- Qezel Hesar Location within Iran
- Coordinates: 35°01′32″N 49°07′26″E﻿ / ﻿35.02556°N 49.12389°E
- Country: Iran
- Province: Hamadan
- County: Famenin
- District: Pish Khowr
- Rural District: Zardasht

Population (2016)
- • Total: 123
- Time zone: UTC+3:30 (IRST)

= Qezel Hesar, Hamadan =

Village in Hamadan province, Iran

Qezel Hesar (قزل حصار) (Note: Also romanized as Qezel Ḩeşār; also known as Ghezel Hesan and Qizil Hisār) is a village in Zardasht Rural District of Pish Khowr District in Famenin County, Hamadan province, Iran.

==Demographics==
===Population===
At the time of the 2006 National Census, the village's population was 134 in 33 households, when it was in Mofatteh Rural District of the former Famenin District in Hamadan County.

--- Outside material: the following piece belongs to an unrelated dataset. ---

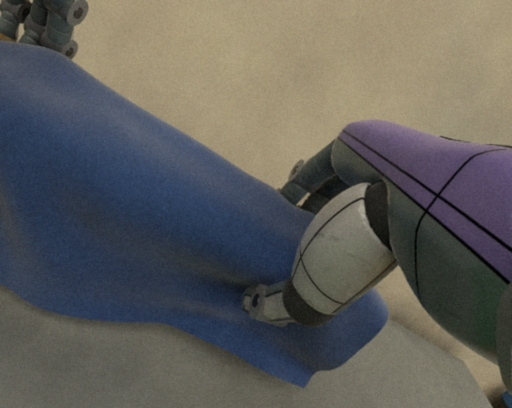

The following census in 2011 counted 100 people in 29 households, by which time the district had been separated from the county in the establishment of Famenin County. The rural district was transferred to the new Central District, and Qezel Hesar was transferred to Zardasht Rural District created in the new Pish Khowr District. The 2016 census measured the population of the village as 123 people in 41 households.